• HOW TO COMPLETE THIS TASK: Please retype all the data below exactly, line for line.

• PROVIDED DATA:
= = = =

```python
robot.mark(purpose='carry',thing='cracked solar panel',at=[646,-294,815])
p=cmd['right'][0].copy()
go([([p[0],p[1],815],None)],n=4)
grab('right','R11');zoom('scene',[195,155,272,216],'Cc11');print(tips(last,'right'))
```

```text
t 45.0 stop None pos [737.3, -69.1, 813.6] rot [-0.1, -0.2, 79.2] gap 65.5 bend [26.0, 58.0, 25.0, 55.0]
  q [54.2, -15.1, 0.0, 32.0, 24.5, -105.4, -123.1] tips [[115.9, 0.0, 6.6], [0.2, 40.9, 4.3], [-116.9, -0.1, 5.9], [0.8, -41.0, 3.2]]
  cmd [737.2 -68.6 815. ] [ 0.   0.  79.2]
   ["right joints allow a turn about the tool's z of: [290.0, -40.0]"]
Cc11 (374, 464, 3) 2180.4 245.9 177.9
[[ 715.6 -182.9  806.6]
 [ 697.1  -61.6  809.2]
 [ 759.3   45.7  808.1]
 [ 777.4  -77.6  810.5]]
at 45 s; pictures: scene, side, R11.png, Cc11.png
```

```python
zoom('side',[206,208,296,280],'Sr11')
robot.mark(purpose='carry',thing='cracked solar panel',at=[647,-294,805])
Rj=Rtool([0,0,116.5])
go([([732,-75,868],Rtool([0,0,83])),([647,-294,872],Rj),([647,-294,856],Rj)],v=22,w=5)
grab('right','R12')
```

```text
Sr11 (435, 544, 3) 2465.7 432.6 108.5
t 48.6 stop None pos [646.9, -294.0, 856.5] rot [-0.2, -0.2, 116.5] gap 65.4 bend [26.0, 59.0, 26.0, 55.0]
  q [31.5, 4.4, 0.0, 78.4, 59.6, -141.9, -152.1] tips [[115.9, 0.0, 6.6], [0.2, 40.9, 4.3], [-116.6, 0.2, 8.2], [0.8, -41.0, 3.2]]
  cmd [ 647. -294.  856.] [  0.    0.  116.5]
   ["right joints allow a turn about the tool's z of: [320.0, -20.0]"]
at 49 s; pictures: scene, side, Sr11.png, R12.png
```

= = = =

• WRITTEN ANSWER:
```python
robot.mark(purpose='carry',thing='cracked solar panel',at=[646,-294,815])
p=cmd['right'][0].copy()
go([([p[0],p[1],815],None)],n=4)
grab('right','R11');zoom('scene',[195,155,272,216],'Cc11');print(tips(last,'right'))
```

```text
t 45.0 stop None pos [737.3, -69.1, 813.6] rot [-0.1, -0.2, 79.2] gap 65.5 bend [26.0, 58.0, 25.0, 55.0]
  q [54.2, -15.1, 0.0, 32.0, 24.5, -105.4, -123.1] tips [[115.9, 0.0, 6.6], [0.2, 40.9, 4.3], [-116.9, -0.1, 5.9], [0.8, -41.0, 3.2]]
  cmd [737.2 -68.6 815. ] [ 0.   0.  79.2]
   ["right joints allow a turn about the tool's z of: [290.0, -40.0]"]
Cc11 (374, 464, 3) 2180.4 245.9 177.9
[[ 715.6 -182.9  806.6]
 [ 697.1  -61.6  809.2]
 [ 759.3   45.7  808.1]
 [ 777.4  -77.6  810.5]]
at 45 s; pictures: scene, side, R11.png, Cc11.png
```

```python
zoom('side',[206,208,296,280],'Sr11')
robot.mark(purpose='carry',thing='cracked solar panel',at=[647,-294,805])
Rj=Rtool([0,0,116.5])
go([([732,-75,868],Rtool([0,0,83])),([647,-294,872],Rj),([647,-294,856],Rj)],v=22,w=5)
grab('right','R12')
```

```text
Sr11 (435, 544, 3) 2465.7 432.6 108.5
t 48.6 stop None pos [646.9, -294.0, 856.5] rot [-0.2, -0.2, 116.5] gap 65.4 bend [26.0, 59.0, 26.0, 55.0]
  q [31.5, 4.4, 0.0, 78.4, 59.6, -141.9, -152.1] tips [[115.9, 0.0, 6.6], [0.2, 40.9, 4.3], [-116.6, 0.2, 8.2], [0.8, -41.0, 3.2]]
  cmd [ 647. -294.  856.] [  0.    0.  116.5]
   ["right joints allow a turn about the tool's z of: [320.0, -20.0]"]
at 49 s; pictures: scene, side, Sr11.png, R12.png
```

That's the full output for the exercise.